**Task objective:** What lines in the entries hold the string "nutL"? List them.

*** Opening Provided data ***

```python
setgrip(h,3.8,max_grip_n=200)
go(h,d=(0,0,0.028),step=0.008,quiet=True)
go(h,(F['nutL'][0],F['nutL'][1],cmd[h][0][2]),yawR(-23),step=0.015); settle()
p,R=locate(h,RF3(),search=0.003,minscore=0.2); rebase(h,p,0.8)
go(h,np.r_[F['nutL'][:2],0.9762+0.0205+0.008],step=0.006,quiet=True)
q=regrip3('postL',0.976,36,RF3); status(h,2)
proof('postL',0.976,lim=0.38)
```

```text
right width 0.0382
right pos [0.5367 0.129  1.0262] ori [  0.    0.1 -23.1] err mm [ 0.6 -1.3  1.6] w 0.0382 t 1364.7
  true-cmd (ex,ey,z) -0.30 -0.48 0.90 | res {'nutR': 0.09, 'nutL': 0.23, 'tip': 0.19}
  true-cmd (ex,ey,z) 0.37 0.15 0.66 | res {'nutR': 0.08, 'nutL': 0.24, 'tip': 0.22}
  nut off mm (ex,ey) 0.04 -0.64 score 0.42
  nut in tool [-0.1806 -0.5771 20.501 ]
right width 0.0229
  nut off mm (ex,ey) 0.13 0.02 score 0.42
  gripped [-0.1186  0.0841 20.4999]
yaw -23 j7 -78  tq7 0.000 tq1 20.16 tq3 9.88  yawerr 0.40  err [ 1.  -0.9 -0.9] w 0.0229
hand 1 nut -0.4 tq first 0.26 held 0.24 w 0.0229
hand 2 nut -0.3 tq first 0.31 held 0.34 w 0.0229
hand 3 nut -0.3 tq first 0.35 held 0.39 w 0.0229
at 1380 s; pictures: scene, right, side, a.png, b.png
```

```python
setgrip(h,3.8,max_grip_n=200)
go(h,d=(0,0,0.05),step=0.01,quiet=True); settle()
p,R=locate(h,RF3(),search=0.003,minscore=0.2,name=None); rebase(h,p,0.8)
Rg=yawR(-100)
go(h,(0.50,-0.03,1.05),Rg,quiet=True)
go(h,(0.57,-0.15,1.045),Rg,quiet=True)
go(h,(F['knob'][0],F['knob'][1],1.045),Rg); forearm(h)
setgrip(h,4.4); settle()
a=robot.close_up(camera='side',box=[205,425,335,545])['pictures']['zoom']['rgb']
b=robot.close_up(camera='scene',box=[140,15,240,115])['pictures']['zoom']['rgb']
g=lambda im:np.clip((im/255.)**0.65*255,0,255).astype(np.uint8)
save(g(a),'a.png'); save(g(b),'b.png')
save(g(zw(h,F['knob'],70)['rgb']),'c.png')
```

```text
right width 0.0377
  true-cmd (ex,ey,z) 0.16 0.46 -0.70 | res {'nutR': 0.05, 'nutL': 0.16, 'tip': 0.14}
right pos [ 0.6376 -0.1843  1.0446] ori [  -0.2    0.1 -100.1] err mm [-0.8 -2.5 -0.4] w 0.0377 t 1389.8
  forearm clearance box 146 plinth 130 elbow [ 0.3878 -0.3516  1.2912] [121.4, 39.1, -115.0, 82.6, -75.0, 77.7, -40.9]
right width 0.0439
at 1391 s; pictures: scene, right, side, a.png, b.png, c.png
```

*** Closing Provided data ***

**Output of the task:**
go(h,(F['nutL'][0],F['nutL'][1],cmd[h][0][2]),yawR(-23),step=0.015); settle()
go(h,np.r_[F['nutL'][:2],0.9762+0.0205+0.008],step=0.006,quiet=True)
  true-cmd (ex,ey,z) -0.30 -0.48 0.90 | res {'nutR': 0.09, 'nutL': 0.23, 'tip': 0.19}
  true-cmd (ex,ey,z) 0.37 0.15 0.66 | res {'nutR': 0.08, 'nutL': 0.24, 'tip': 0.22}
  true-cmd (ex,ey,z) 0.16 0.46 -0.70 | res {'nutR': 0.05, 'nutL': 0.16, 'tip': 0.14}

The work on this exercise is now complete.